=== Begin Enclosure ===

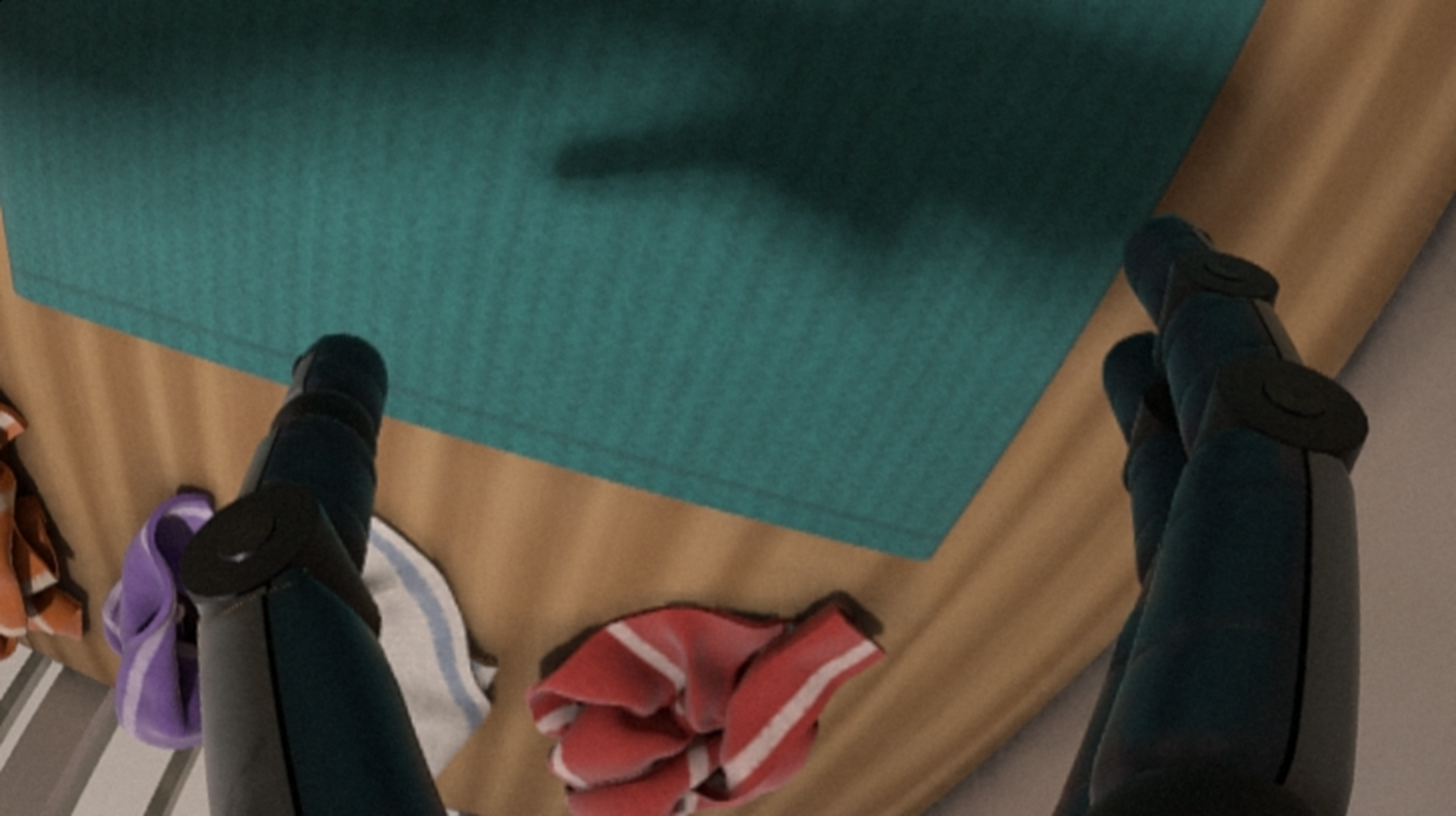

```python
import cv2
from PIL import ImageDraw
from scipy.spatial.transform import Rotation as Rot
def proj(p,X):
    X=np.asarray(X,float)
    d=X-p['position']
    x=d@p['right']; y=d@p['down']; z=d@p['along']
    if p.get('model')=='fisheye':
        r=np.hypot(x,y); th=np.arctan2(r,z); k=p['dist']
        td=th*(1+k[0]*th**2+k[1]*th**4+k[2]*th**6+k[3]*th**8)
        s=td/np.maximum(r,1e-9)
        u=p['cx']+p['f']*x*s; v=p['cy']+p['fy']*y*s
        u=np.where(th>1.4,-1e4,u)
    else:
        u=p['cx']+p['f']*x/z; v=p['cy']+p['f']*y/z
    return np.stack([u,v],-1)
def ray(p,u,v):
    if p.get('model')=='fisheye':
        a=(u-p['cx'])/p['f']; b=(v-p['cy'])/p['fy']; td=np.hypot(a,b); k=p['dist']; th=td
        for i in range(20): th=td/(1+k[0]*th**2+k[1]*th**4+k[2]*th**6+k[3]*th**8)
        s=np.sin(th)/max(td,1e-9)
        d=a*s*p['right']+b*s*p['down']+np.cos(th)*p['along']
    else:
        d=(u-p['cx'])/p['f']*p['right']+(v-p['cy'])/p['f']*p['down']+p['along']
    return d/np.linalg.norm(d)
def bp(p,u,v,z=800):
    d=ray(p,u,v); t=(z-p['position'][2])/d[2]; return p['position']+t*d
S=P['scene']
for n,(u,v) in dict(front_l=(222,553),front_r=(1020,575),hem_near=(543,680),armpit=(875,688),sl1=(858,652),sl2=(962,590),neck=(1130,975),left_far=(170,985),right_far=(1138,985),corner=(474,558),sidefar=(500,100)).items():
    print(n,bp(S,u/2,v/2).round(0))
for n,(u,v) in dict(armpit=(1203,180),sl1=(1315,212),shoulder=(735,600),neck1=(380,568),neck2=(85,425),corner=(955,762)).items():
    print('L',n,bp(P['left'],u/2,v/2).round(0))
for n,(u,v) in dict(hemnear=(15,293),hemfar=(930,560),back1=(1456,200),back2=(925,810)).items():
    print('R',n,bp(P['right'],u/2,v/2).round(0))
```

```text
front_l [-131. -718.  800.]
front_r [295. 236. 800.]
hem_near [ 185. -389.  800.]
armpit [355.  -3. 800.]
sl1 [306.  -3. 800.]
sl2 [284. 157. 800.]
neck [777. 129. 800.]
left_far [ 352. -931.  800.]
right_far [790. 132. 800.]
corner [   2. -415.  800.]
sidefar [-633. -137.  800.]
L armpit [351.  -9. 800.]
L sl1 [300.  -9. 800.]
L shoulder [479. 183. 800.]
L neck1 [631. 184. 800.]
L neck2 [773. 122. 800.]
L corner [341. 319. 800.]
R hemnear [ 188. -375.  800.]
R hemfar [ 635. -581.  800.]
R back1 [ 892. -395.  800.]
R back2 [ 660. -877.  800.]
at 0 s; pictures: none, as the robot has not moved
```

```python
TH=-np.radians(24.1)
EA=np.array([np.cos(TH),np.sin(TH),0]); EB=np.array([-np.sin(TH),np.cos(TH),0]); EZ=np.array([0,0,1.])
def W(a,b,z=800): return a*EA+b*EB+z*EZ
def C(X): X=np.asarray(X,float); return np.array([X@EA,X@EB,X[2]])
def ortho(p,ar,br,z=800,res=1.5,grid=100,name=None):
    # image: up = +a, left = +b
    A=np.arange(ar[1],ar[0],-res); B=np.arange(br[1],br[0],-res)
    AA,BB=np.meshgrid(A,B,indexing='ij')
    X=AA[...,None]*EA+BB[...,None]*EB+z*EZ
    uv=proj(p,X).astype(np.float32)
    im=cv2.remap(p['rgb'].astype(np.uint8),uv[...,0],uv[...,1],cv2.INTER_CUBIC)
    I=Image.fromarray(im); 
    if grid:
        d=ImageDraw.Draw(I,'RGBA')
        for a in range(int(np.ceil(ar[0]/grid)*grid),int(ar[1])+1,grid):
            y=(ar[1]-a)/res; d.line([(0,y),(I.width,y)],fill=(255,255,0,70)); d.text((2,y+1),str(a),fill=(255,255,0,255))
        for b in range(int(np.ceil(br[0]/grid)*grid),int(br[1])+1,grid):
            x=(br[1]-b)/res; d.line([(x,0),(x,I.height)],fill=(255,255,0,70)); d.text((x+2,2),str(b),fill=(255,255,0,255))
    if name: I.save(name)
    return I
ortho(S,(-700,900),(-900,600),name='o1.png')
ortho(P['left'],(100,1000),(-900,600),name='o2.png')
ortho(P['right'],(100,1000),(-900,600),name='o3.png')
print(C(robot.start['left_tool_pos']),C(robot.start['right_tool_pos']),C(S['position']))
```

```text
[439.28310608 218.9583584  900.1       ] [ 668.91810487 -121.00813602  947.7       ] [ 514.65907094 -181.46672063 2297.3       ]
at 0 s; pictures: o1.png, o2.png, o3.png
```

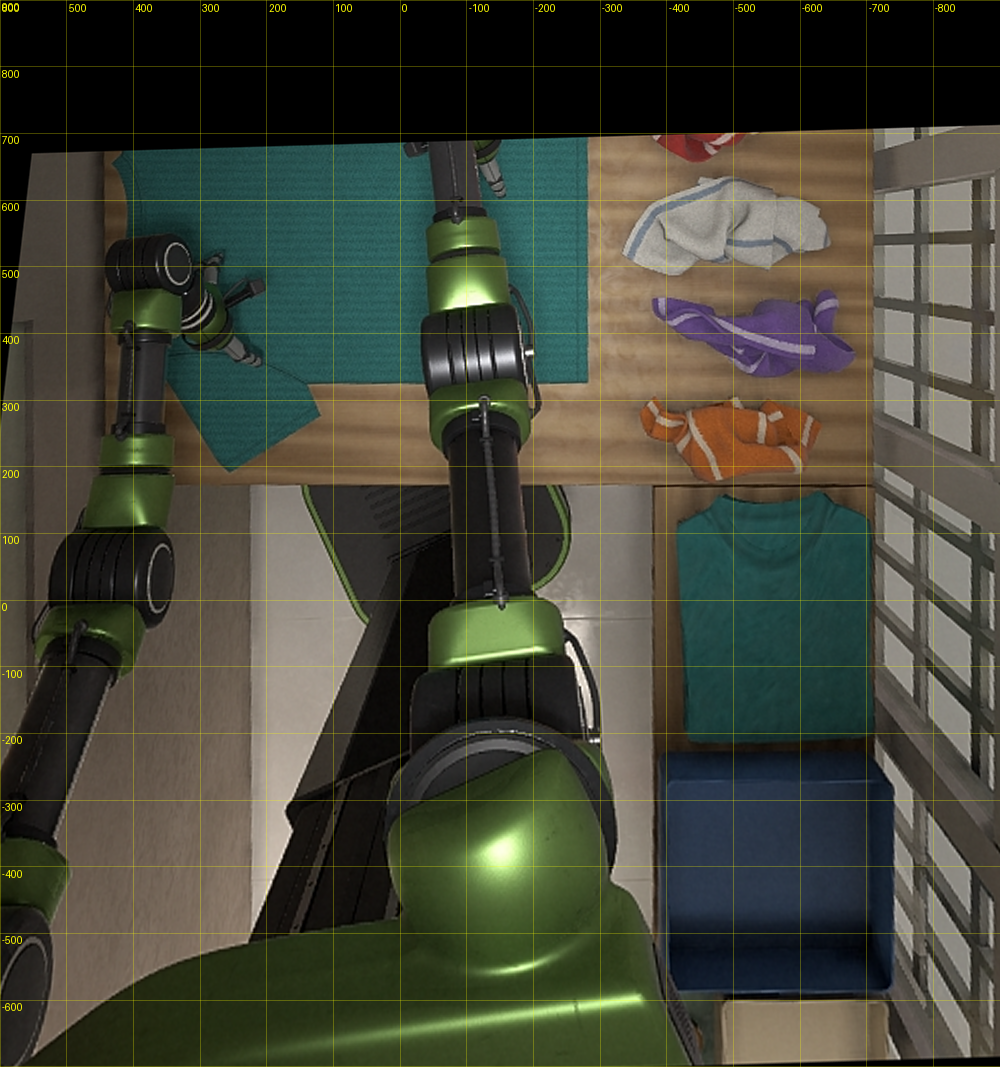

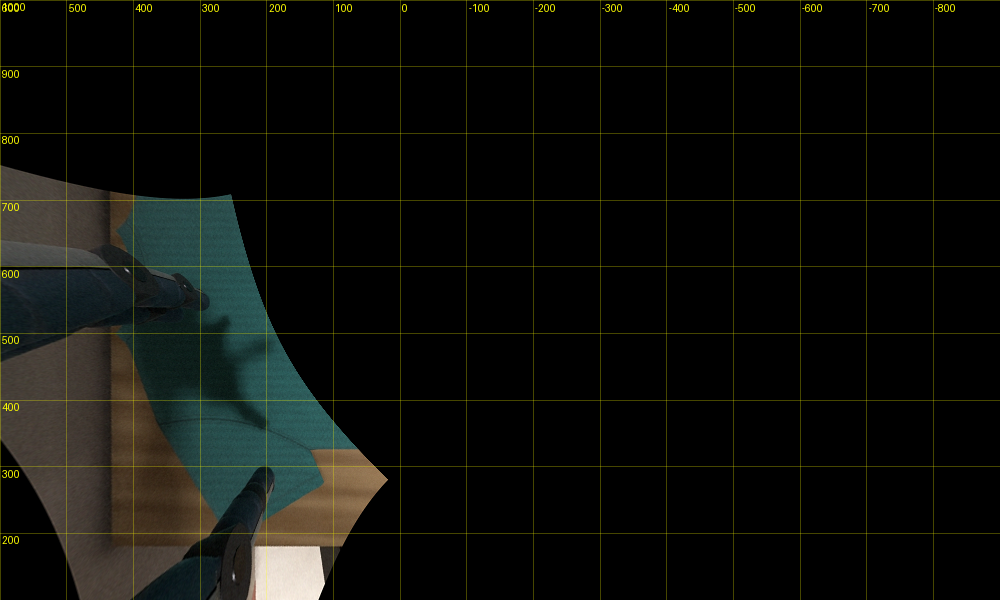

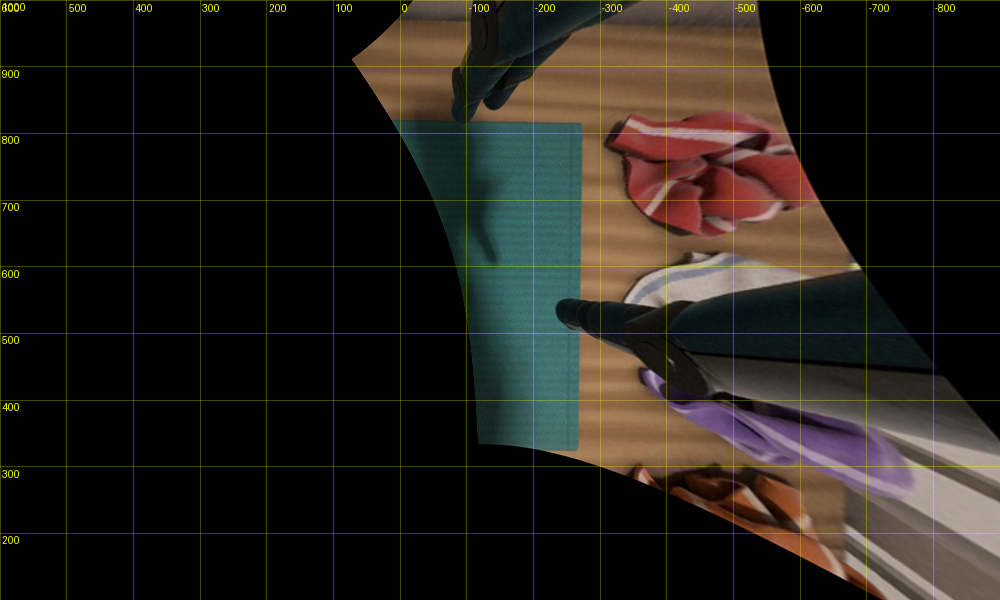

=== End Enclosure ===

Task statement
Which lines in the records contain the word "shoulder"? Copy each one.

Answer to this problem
for n,(u,v) in dict(armpit=(1203,180),sl1=(1315,212),shoulder=(735,600),neck1=(380,568),neck2=(85,425),corner=(955,762)).items():
L shoulder [479. 183. 800.]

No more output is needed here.